Since fresh pasta is made primarily of flour, the type you choose can have a profound effect on your results. Want a soft and silky noodle? How about a chewy noodle with a little bite? Choosing the right pasta flour will help you get there.
All purpose flour
All purpose flour: This flour is designed to meet all your baking needs (hence the name), so why shouldn't it be great in pasta too? Simply combine with eggs and salt to make fresh, flavorful noodles at home. At 11.7%, the protein content is high enough to support pasta that is still easy to roll; the resulting noodles will be more akin to dry boxed pasta than a finer, lower-protein option like the Italian-style flour, below.
Try it at: Homemade Pasta with Sage Butter AND Homemade cheese ravioli
Italian style flour
Italian style flour: Fine-textured Italian-style flour yields dough that is pliable and easy to shape. It's milled from soft, low-protein red winter wheat, which translates into silky smooth dough and soft pasta. (Learn more about soft wheat and protein here: Hard and Soft Wheat: What's the Difference?) It's especially good for delicate sheet pasta, like lasagna.
Try it at: Fresh pasta
'00' Pizza Flour
'00' Pizza Flour: Milled from hard and soft wheat, this Italian-style flour has the strength to support stable dough while still being able to roll easily by hand or in a machine. Its finely milled texture results in soft, satiny noodles.
Try it at: Oatmeal pastawhere it is paired with Oatmeal flour
Strong flour
Strong flour: Milled from very hard wheat (durum comes from the Latin word for hard), this hard flour is rich in protein and fine-textured. Its strength means you can use it for shaped pasta, such as orecchiette, as well as extruded pasta, such as spaghetti. When cooked, pasta made with durum flour maintains an al dente quality; the flour also gives a nice pale yellow shade.
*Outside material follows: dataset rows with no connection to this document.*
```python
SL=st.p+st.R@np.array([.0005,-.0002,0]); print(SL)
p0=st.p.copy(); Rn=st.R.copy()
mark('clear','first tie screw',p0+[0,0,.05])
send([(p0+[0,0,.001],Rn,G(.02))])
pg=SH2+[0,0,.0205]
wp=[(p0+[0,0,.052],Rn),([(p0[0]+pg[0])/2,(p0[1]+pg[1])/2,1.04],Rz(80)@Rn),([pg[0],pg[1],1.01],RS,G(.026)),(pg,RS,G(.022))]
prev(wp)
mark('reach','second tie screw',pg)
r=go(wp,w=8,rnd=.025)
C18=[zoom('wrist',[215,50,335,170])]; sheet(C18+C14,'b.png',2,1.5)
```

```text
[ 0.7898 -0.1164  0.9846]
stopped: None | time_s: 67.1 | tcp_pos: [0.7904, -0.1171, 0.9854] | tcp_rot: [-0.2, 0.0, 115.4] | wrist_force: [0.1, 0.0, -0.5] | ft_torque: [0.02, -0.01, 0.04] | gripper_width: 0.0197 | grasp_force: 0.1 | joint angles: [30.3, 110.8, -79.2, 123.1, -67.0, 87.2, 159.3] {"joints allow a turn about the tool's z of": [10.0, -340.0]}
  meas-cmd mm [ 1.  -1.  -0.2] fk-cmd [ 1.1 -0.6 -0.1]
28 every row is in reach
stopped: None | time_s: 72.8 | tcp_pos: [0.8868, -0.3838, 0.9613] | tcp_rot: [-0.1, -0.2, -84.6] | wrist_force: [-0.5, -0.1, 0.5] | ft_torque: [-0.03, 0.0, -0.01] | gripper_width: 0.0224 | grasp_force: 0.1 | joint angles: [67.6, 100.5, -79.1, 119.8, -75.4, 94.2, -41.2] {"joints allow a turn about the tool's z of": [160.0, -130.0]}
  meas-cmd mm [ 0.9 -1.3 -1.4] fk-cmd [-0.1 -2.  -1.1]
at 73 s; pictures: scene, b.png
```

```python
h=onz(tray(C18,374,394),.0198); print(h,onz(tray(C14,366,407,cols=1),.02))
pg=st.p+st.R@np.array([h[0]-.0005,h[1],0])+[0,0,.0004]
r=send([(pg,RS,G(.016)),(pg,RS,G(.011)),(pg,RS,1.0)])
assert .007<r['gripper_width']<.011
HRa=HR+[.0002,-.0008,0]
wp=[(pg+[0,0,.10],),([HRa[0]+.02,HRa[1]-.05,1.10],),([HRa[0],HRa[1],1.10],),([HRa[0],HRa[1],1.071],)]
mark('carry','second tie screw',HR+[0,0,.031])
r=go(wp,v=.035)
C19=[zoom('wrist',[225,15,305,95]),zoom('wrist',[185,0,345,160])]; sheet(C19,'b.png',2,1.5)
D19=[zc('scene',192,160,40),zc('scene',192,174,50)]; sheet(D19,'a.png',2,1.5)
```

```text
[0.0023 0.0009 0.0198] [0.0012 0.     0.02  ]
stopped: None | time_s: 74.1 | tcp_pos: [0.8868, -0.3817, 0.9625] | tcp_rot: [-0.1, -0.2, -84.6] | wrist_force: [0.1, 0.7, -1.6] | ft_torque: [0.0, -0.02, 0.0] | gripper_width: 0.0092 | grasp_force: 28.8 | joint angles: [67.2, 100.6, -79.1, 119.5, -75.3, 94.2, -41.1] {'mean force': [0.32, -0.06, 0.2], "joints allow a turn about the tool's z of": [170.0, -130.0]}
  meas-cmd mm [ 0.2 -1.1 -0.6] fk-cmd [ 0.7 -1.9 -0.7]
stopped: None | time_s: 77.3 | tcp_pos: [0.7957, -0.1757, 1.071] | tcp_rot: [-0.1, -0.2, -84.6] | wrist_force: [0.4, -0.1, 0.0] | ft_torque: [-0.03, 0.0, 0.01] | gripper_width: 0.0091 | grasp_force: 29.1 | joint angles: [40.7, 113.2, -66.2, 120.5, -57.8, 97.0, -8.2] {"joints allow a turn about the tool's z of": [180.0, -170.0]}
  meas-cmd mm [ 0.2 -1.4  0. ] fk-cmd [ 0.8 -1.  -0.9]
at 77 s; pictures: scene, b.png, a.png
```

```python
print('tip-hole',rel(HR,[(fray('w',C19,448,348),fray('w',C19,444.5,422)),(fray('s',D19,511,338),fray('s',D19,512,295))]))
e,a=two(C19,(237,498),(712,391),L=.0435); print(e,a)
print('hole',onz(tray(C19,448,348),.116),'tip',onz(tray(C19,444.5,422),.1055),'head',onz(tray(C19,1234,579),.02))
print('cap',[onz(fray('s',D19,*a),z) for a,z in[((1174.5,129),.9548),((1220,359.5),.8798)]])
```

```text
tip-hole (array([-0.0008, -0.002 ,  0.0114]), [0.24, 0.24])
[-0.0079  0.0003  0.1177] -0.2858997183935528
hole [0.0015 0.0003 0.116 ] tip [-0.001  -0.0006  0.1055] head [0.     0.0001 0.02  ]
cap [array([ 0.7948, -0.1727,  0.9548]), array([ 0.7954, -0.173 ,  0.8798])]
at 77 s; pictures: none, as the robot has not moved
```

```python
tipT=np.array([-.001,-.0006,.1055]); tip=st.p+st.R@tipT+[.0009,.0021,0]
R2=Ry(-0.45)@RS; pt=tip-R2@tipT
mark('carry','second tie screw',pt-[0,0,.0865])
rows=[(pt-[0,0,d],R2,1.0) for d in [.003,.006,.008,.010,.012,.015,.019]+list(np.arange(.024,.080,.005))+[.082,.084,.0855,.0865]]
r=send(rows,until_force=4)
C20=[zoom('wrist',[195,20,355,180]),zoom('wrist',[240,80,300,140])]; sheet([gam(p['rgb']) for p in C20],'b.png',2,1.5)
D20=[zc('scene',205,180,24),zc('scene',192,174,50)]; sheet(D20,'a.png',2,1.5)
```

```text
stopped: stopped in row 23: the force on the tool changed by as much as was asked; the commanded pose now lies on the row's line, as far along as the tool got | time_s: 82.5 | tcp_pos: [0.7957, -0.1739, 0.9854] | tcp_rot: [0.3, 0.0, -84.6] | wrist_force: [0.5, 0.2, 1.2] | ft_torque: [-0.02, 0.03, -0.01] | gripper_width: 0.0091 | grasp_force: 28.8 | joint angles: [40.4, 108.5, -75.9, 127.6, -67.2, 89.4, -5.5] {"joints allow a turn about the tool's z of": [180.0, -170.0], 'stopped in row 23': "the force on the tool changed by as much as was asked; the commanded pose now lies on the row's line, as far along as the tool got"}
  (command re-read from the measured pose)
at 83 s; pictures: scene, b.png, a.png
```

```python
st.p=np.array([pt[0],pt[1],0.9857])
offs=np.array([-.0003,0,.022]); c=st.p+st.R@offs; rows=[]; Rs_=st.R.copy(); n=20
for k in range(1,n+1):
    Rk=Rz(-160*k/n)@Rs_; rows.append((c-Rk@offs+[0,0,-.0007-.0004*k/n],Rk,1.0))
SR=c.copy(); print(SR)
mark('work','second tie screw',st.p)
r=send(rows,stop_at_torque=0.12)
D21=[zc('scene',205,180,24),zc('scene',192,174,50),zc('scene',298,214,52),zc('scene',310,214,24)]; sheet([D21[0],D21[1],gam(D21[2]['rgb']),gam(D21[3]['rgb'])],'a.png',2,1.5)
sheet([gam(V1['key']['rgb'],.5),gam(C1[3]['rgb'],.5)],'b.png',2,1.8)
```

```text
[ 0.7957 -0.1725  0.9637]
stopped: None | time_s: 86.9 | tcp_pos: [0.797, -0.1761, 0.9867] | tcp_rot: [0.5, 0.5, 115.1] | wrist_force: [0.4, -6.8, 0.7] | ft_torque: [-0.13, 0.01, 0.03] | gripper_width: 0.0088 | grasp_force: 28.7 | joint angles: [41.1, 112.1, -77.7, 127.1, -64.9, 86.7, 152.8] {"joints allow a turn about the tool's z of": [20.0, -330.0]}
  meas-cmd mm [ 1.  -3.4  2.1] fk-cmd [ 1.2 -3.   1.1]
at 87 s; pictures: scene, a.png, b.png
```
Try it at: Golden Durum Cakewhere it is paired with Pastry flour
Oatmeal flour
Oatmeal flour: Made from coarsely ground durum wheat, semolina gives a nutty, sweet flavor and a slightly golden color to homemade noodles. The thick, semolina texture makes for chewy, hearty pasta that rolls easily through apasta machine; it also gives the noodles a slightly thicker texture on the outside so the sauce adheres better.
Try it at: Oatmeal pastawhere it is paired with '00' Pizza Flour
Mix with pasta flour
Mix with pasta flour: For toothsome yet tender noodles, make your own homemade pasta with a pasta flour mix that gives you the best of everything. This specially designed blend combines durum flour (for strength), semolina (for color and texture) and all-purpose flour, which adds a touch of softness. This flour blend is a handy way to enjoy the benefits of multiple pasta flours without having to keep several types of flour in your pantry.
Try it at: Fresh pasta
You've got the flour – now how about the tools? Stock in one Pasta machine AND Rack for drying pasta to start.